If you need a thread's output to be shared across multiple consumers, use weave-level lookups instead.

Step 3 -- Disable caching for a thread

In rare cases where auto-caching is undesirable (for instance, a very large output that should not consume executor memory), disable it explicitly:

cache: false

This overrides the engine's auto-cache decision for that specific thread.

Performance considerations

  • Storage level: Cached DataFrames use MEMORY_AND_DISK, which spills to local disk if memory is insufficient. This prevents out-of-memory errors at the cost of slower disk reads.
  • Lifecycle management: The CacheManager tracks consumer completion and automatically unpersists DataFrames when no further consumers remain. A cleanup() call in a finally block ensures caches are released even when execution fails partway through.
  • Cache failures are non-fatal: If a persist or unpersist operation fails, the engine logs a warning and continues. Consumers fall back to reading from Delta directly. Caching improves performance but never affects correctness.
  • Scope: Caching operates within a single weave execution. Cached DataFrames do not persist across weave boundaries or Spark sessions.

Step 4 - Use weave-level lookups

Execution PlanExternal LookupsGroup 0: dim_product*Lookup materialization pointdim_product → cache (internal)Group 1: fact_orders, fact_returnsref.regions(pre-materialized)

External lookups (not produced by any thread in the weave) are materialized before the first execution group.

dim_productfact_ordersfact_returns producer completes lookup available available from start

For shared reference datasets, weave-level lookups provide more control than thread-level caching.
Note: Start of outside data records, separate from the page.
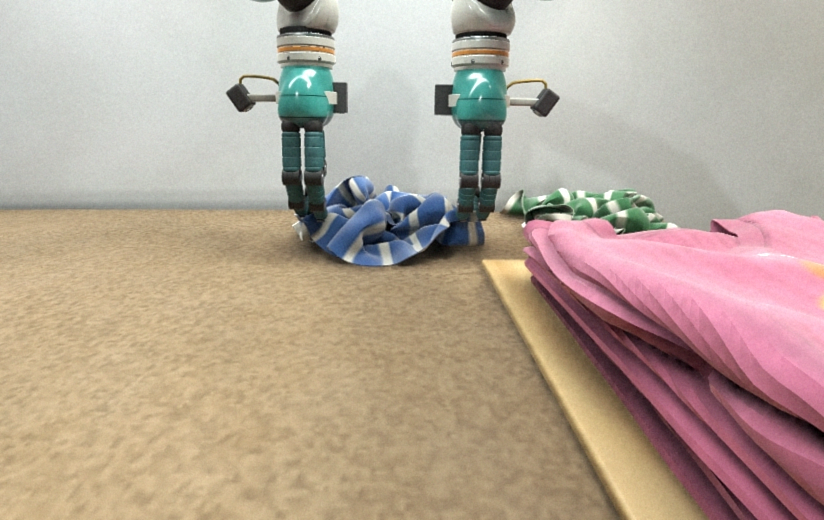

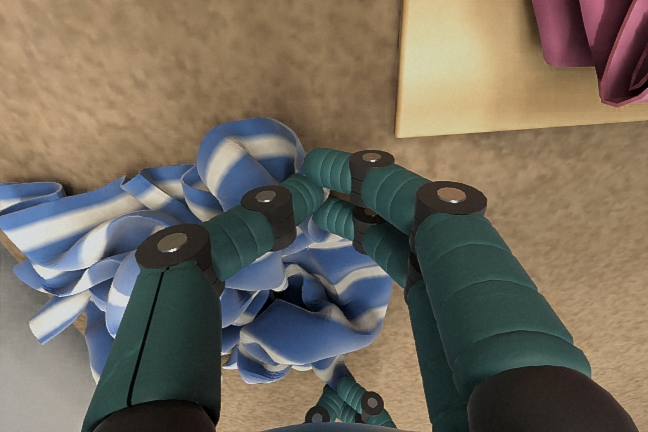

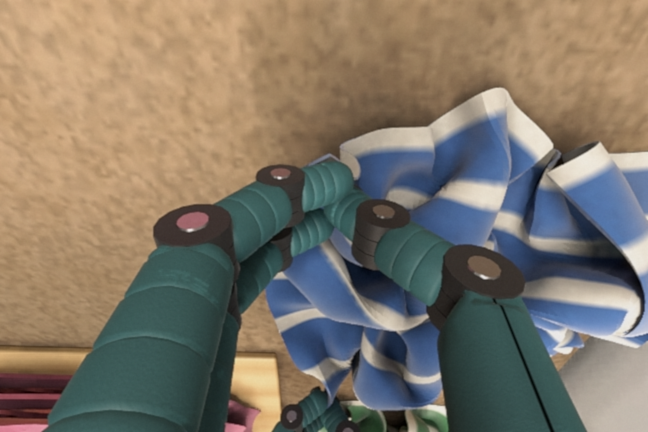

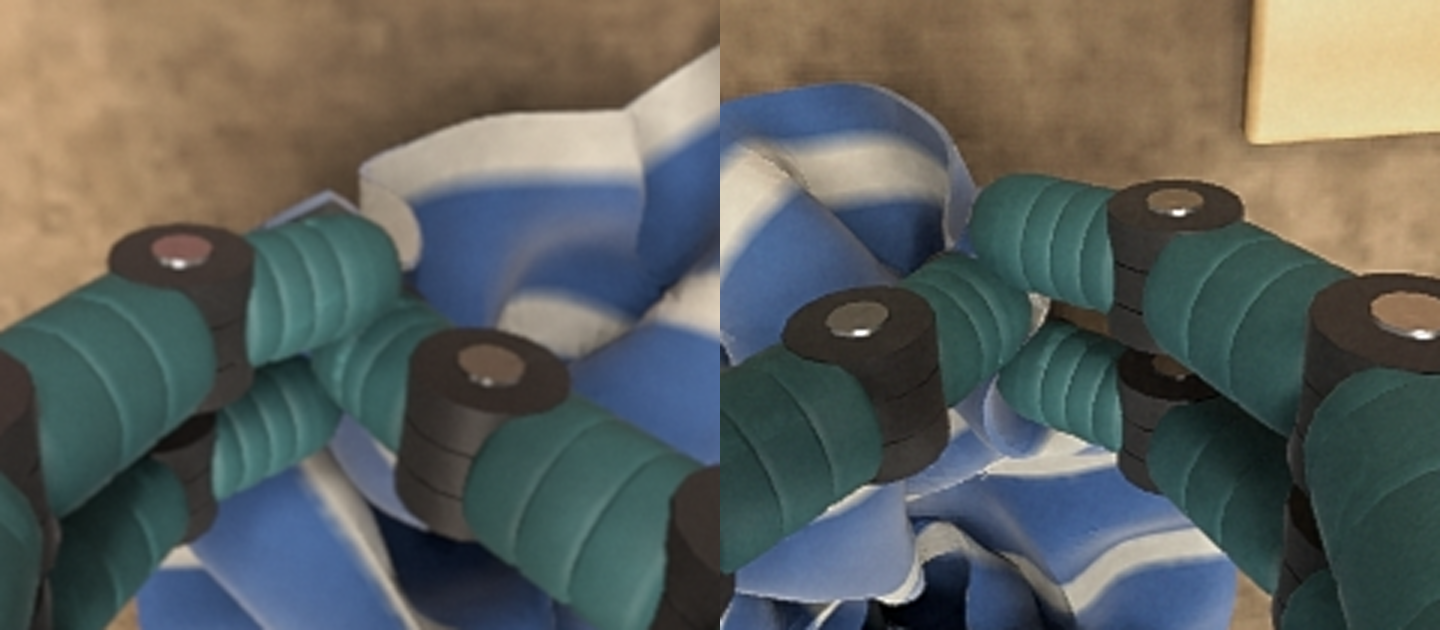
Define the lookup in the weave's lookups block and reference it from thread sources:

# orders.weave
config_version: "1.0"

lookups:
  dim_product:
    source:
      type: delta
      alias: silver.dim_product
    materialize: true
    strategy: cache

threads:
  - ref: facts/fact_orders.thread
  - ref: facts/fact_returns.thread
# facts/fact_orders.thread — references the lookup
sources:
  orders:
    type: delta
    alias: raw.orders
  products:
    lookup: dim_product   # resolved from the weave's lookups map

steps:
  - join:
      source: products
      type: left
      on: [product_id]

The lookup is read once before threads start and shared across all threads that reference it. Choose strategy: broadcast for small datasets that benefit from Spark broadcast join hints, or strategy: cache (the default) for larger datasets.
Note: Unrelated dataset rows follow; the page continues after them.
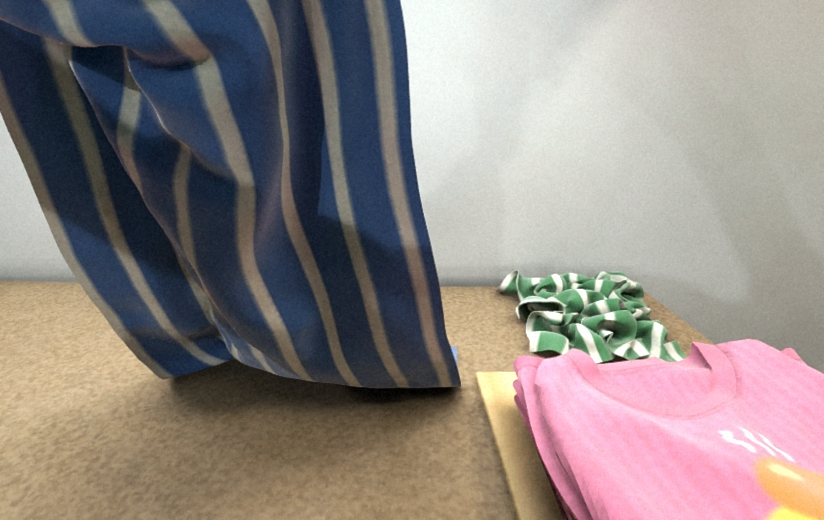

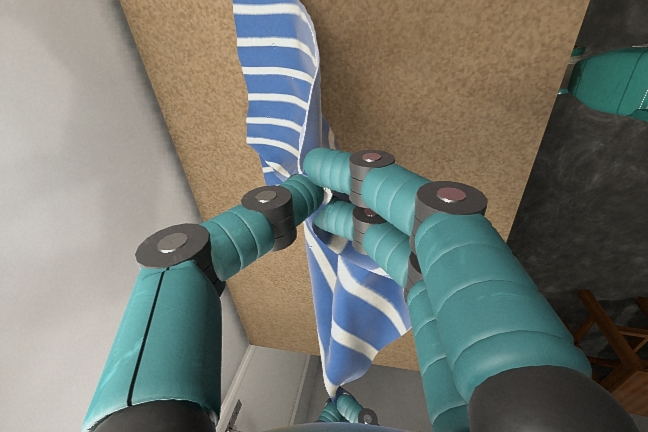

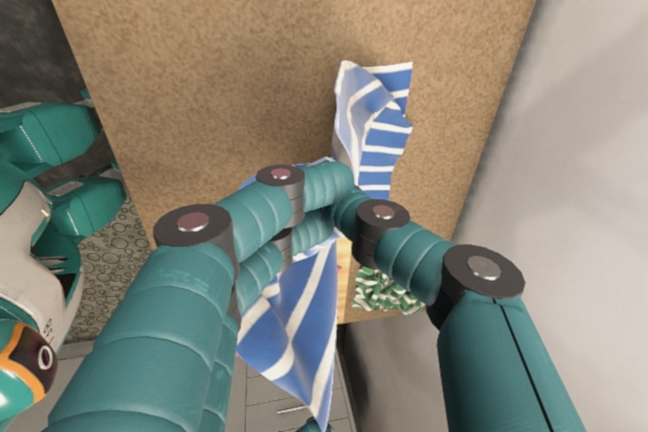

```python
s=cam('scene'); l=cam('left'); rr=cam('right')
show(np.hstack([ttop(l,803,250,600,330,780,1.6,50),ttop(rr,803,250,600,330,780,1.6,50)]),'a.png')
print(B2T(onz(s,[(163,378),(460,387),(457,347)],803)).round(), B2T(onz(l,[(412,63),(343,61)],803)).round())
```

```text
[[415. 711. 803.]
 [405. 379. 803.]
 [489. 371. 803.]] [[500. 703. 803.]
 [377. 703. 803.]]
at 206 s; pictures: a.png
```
Step 5 -- Narrow a lookup for efficiency

When a lookup table has many columns but threads only need a few, use narrow lookup fields to reduce memory:

lookups:
  dim_product:
    source:
      type: delta
      alias: silver.dim_product
    materialize: true
    key: [product_id]
    values: [product_name, category]
    filter: "is_active = true"
    unique_key: true
Field Purpose
key Join key columns — always retained in the projection
values Payload columns to keep. Only key + values columns are cached.
filter SQL WHERE expression applied before projection
unique_key Validate that key columns are unique after filtering
on_failure Behavior on duplicate keys: "abort" (default) or "warn"

key and values must not overlap. If values is set, key is required.

Verify caching behavior

Use plan mode to check which threads are cache targets before running:

result = ctx.run("orders.weave", mode="plan")
print(result.summary())      # cache targets are marked with an asterisk (e.g., dim_product*)
print(result.explain())      # "Cache targets" section lists each target and consumer count

To observe cache lifecycle events at runtime, use verbose or debug log level:

ctx = Context(spark, "my-project.weevr", log_level="verbose")
result = ctx.run("orders.weave")

Look for these log entries:

  • Thread auto-cachingCached output of thread and Unpersisted cached output of thread confirm the CacheManager is persisting and releasing thread outputs.
  • Lookup materializationMaterialized lookup '<name>' confirms weave-level lookups are being pre-read and cached.